Friday, February 4, 2011

Swearwords, Ouija Boards & Other Lessons From Grandma


I was in elementary school--maybe only second grade, when Grandma stopped me in the hallway at her house and explained that “you can say ‘blue smoke’ or ‘purple cow,’ but only God is holy.” I was confused because saying those apparently sinful phrases had felt so satisfying. “Holy smoke!” I exclaimed with great enthusiasm. My classmates all smiled when they said them. No one else looked like they felt bad or guilty. I twas a hard idea to reconcile, but of course, I stopped saying it. Grandma hadn’t threatened eternal damnation or even a spanking or a mouthful of soap, but her somber, certain tone must’ve brought to mind the sad-eyed painting of blonde-haired Jesus, and I never wanted to disappoint anyone.

Grandma was also the one who banished, with just a few words, the coveted ouija board. My sisters and I had all wanted one--everyone had one back then--and our atheist-agnostic neighbors (the ones who let us stay up just a little bit later than bedtime and allowed candy and pop) gave it to us for Christmas. Josie, Abbey and I had summoned up a dozen spirits there on the sunny floor of the playroom in our pajamas before Grandma found out. “That’s a tool of the devil,” she said, again not menacingly, not trying to scare us--just telling us the matter-of-fact truth about life (and the afterlife). I think she told us to burn it, but we hid it under the couch.

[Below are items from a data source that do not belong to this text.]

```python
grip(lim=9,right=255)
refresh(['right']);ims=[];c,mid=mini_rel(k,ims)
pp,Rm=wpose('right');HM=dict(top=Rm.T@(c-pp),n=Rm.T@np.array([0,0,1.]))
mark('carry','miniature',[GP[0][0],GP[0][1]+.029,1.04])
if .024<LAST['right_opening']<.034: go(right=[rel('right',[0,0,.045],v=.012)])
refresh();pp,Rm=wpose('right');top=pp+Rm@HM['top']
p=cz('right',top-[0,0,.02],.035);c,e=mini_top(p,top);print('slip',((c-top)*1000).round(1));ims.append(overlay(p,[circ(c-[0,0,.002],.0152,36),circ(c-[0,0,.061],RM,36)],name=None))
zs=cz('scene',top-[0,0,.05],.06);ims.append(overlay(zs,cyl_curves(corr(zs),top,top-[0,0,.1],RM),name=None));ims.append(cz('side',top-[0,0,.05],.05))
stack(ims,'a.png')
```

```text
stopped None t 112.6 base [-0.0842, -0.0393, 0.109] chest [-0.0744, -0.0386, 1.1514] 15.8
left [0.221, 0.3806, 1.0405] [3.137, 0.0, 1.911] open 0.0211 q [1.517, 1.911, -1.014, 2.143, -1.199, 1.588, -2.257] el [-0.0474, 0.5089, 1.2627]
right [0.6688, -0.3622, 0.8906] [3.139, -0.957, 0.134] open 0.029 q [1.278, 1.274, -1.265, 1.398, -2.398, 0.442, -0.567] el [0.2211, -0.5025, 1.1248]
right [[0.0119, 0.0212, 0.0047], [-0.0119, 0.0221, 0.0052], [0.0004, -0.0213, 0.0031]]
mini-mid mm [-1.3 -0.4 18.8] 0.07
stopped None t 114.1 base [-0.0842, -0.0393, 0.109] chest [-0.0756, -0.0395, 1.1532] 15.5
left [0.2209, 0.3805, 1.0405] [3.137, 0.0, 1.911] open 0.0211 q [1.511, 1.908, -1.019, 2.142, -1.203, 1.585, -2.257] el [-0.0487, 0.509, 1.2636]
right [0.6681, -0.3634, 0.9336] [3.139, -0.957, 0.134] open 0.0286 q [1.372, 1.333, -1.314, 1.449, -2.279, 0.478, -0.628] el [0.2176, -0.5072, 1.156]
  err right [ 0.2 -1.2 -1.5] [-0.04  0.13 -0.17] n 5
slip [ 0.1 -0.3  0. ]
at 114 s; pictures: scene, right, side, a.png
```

Though we kept it, every time thereafter, fingertips on the little plastic triangle, I’d feel my hands moving of their own accord and wonder if she was right. The risk of really communing with the devil took some of the fun out of it.

There was another time when I played, “Sand, Cement and Water” in her presence that ended with a fake demonic possession, praying and wailing to God and me once again left feeling confused about how something that had been so fun (and that I was so good at) could be bad.

(We were all in a station wagon coming back from our A.W.A.K.E. multi-generational theatre performance. I told the “Sand, Cement and Water” tale to a boy about my age, eleven or so. This was of the same era as “Light as a Feather, Stiff as a Board.” I told the story of how the boy was knocked unconscious, only to awake to feel a circle of skin and bone being cut out of his forehead. His captors then proceeded to fill him up with sand, cement and water, sand, cement and water, until he was as solid as a rock and couldn’t move. I had discovered my skill at this at summer camp, embellishing the gruesome tale and using a hypnotic rhythm as the sand, cement and water filled his body, layer by layer. If it was done right, and I was one of the best, the subject would be unable to move for at least twenty seconds after the story was completed.

So, I did this to a rather obnoxious boy while we drove through the darkness, massaging his temples and ignoring my Grandma’s comment about demons and evil spirits. Everything went as planned, but the boy got mad that it had worked on him and begin to thrash around, muttering gibberish and rolling his eyes back in his head. The other family in the car was a religious home-schooling mother and son who immediately began to pray, then weep and beg Jesus to call the demon out of him. The other girl started crying, too, even as I insisted he was faking it. When he finally quit it, I smacked him and started to cry myself. I think I only did “Sand, Cement and Water” once or twice after that, but as with the “holy smoke” and the ouija board, I never enjoyed myself again.


The last time I swore in earshot of my grandma--the only time--I was in traffic and suddenly afraid I was about to crash into the car in front of me. “Holy shit!” I cried with my cell phone pressed against my cheek. I immediately tried to backtrack, explaining to her what the situation was. In that same, simple way she countered my “I hardly ever swear,” with “you shouldn’t swear at all.”

But this was a few years after a life threatening accident and recovery that gave her the mantra, “it’s not my job to judge people--God judges people. It’s my job to love them.” I was older now. I had more wayward cousins who did worse than say “holy shit,” so I didn’t feel so bad.

Except, I sort of did. But this time it was clear to me that it was because I agreed with her. I shouldn’t say holy anything. Even if I don’t believe all the same religious creeds as she does, even though I keep this to myself so she won’t worry about the state of my soul or our reunion (or lack thereof) in Heaven, i do believe that the Holy exists, and just like I wouldn’t stomp on flowers or throw a painting in the mud, I shouldn’t smear shit on whatever this Holiness is, not even if I’m about to be in a fender bender.

Do I really worry that playing with an ouija board or saying ‘sand, cement and water’ are invitations to the devil? I don’t know. I didn’t do either of them with bad or harmful intent. But that uncertainty is what made me stop, and what has stopped me since. Grandma may be old and outdated, but she may also be right.

So I just say “Jeez Louise!” I let “shit” stand alone. And when I make my art, I try to tell not stories of how we die, but of how we live.